Right on the heels of Corporation Commission candidate Barry Wong’s suggestion that regulated utilities be required to check the immigration status of customers, Glen Hamer, President and CEO of the Arizona Chamber of Commerce whips off a scathing letter to the onetime commissioner. Hamer is remembered as the AZ GOP executive director who, immediately after leaving that post, fronted the Chamber’s endorsement of Janet Napolitano for governor.

But Hamer wasn’t content to let Wong know how the group he fronts for feels.  He grandstands with this “open letter.”

The AZ Chamber has long been known for its penchant for non-enforcement of our immigration laws. The group’s endorsements reflect that bias, as does the new chairman and slate of officers released today.

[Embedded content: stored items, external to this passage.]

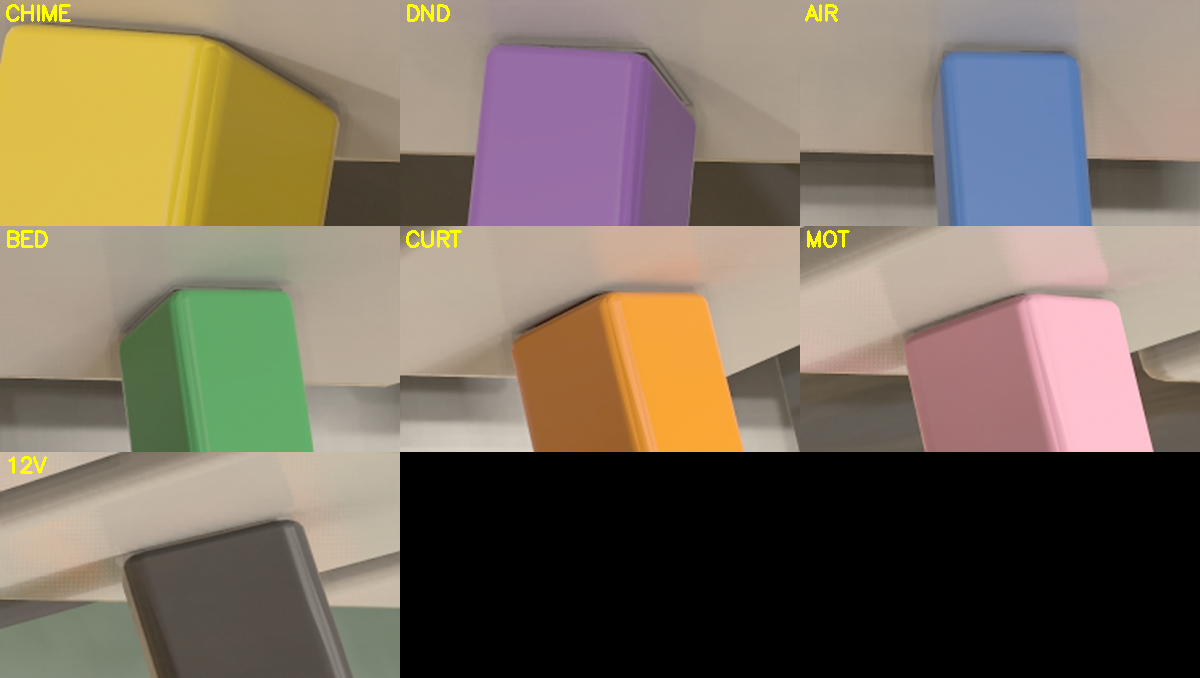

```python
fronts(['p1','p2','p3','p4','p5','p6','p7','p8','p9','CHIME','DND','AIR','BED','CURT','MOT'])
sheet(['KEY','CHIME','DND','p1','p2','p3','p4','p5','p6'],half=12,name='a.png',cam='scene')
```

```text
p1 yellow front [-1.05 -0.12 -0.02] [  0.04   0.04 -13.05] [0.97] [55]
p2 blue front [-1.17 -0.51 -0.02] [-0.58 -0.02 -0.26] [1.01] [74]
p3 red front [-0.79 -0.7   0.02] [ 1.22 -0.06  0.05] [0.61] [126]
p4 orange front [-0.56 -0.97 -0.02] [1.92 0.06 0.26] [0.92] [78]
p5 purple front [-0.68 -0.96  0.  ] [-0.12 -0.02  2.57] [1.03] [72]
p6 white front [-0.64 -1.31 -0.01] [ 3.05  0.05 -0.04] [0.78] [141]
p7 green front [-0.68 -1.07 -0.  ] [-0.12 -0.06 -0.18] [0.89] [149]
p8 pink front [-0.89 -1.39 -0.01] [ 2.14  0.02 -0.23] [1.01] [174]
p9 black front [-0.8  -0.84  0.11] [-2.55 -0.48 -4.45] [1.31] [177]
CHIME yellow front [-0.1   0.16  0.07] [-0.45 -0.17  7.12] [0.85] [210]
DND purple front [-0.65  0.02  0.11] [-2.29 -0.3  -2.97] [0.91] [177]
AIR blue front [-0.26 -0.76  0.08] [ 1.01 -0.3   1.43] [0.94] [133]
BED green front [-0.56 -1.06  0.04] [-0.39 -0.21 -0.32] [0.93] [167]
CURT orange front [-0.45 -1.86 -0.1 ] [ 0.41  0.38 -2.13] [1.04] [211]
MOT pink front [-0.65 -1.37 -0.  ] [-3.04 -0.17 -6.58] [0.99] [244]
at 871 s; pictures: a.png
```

The McCain connection is all too evident, with the Vice Chairman of Membership: Doug Yonko. If Yonko’s name is unfamiliar, we provide this bit of information: He is the Vice President of Communications at Hensley & Company —  Cindy McCain’s Anheuser-Busch wholesale beer distributorship, one of the largest in the United States.

Recently the Arizona Chamber released its candidate endorsements for the state House and Senate. The business group endorsed 52 candidates – 17 Senate and 35 House candidates – who they said share the Chamber’s “pro-business, free-market agenda.” 

“Whether they’re a Republican or a Democrat, the candidates we’ve endorsed all share a belief in free markets and a commitment to growing Arizona’s economy by creating a tax and regulatory environment that attracts good jobs to the state.”

The Arizona Chamber of Commerce and Industry is committed to advancing Arizona’s competitive position in the global economy by advocating free-market policies that stimulate economic growth and prosperity for all Arizonans.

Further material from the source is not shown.